Today I have a special treat for you. Instead of reading my ramblings, I’m sharing this platform with one of our members who writes about the evolutions of their CrossFit habit. You can find Rachel at Catacombs at various times of day and you can find more of her writing at rachelwhatif.com.
In Rachel’s words:
I broke up with running. We weren’t getting along. We were together for twenty years, so it was hard to let go, but it was for the best. It wasn’t running, it was me.
I was madly in love with running. Entering the most hard core, yet realistic, races I could find locally. The most challenging being the Imogene pass run. My best time (out of 4 attempts) hovered around 4 excruciating, exhilarating hours. However, the fourth time, I grudgingly dragged my ill-trained body over Imogene’s unforgiving terrain. The only thing I can remember involves whimpering on the grass at the finish, wondering where the nearest hospital was, and why I was stupid enough to believe that I was ready for this race, just because I had done it a few times.
That day marked the beginning of the end of my relationship with running. I have participated in hundreds of races over the last 15 years…rom 5ks to half marathons, marathons, the Ragnar series, and several obstacle course races.
So what happened? I came to the realization that I was an abuser. I was asking too much from my relationship with running. Having a bad day? Go for a run. Ate a lot of brownies? Go for a run. Want to listen to a podcast? Go for a run. Need to get the dog out? You might as well run. Need to build muscle, look great in swimsuits? More running.
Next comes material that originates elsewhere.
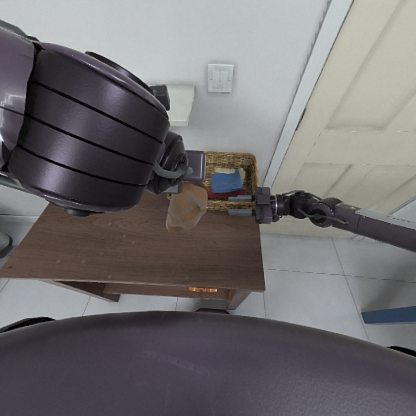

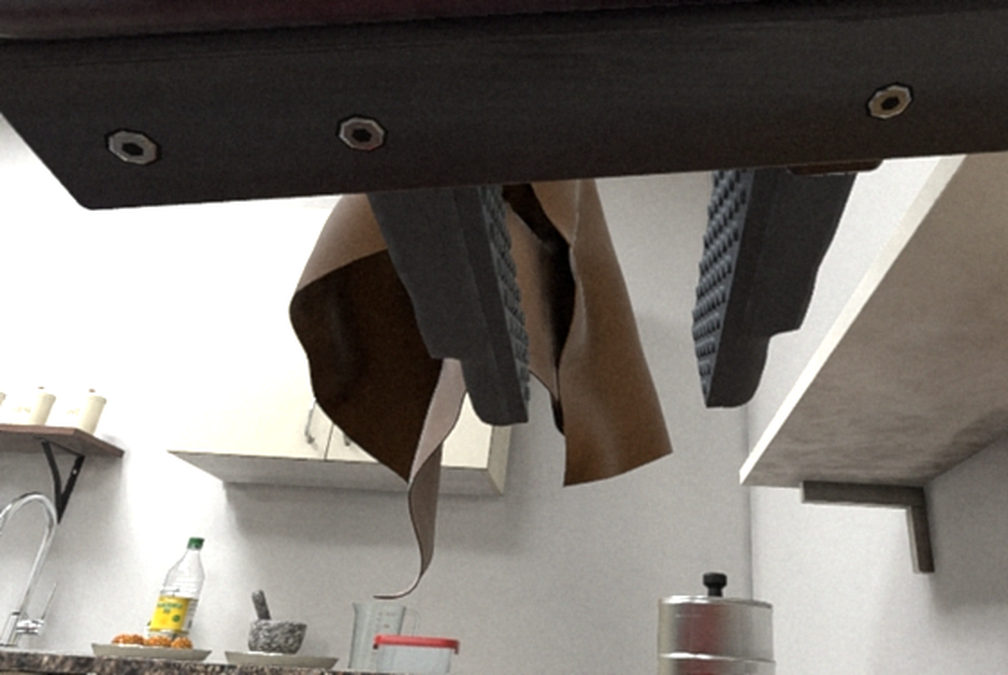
Ultimately, I realized my extremely high expectations of running were not being met. I wasn’t winning any of these races I was paying to enter. I would run miles and miles, and still it wanted more. It was never enough, never finished. Although, I loved all the fun we had together, and feeling like a part of something bigger, a culture to ascribe to, and of course getting outside. If nothing else, we always had the endorphins. Still, it was lonely. I needed a new fitness program and a friend encouraged me to try CrossFit.
Probably the most attractive part of joining CrossFit, as a beginner, was the possibility of doing pull-ups. Pull-ups are the impossible task I have held in high esteem forever. Irresistible and charming, it was love at first sight. Having been in a long term relationship, that left me burned out and confused, I knew to be cautious. This time would be different. I would take it slow, and listen to my coaches. I would spend time with other things like double unders, wall balls, and handstands to get to know myself better.
Normally, I would consider myself a monogamous girl. Having more than one thing to think about just seems like a lot of extra work. What draws me to the gym is not necessarily the tasks I will be completing that day, but who I will be when I leave. Coaches are carefully introducing me to myself every day, and surprisingly, I am building the most important relationship of all. I am falling in love with me. Essentially, this does leave me focusing on just one thing: me.
Pull ups and I are casually seeing each other, like 2 times a week, unless the WOD includes them already. I recently went out with rope climbs and was surprised to find out I could go all the way to the top because of my admiration for pull-ups. I’m working on double unders, and I’m not sure wall balls and I will ever get along, but we are making it work.
I’m also happy to report that running and I are back on good terms. I am super cautious about signing up for races, but when I do, I can usually knock out a PR for my 5K or 10K. Most of all, running is fun again. I think we have a new respect for each other.
Codependence has no place in any relationship. It leads to a lack of trust in yourself and low self esteem. If you or someone you love is experiencing these symptoms, I strongly recommend a visit with the devoted and no nonsense coaches at Catacombs. The connections I have made at Catacombs have supported me on this path to a healthier and happier life. I will never again rely on only one method of exercise for the complex and beautiful person that I am becoming!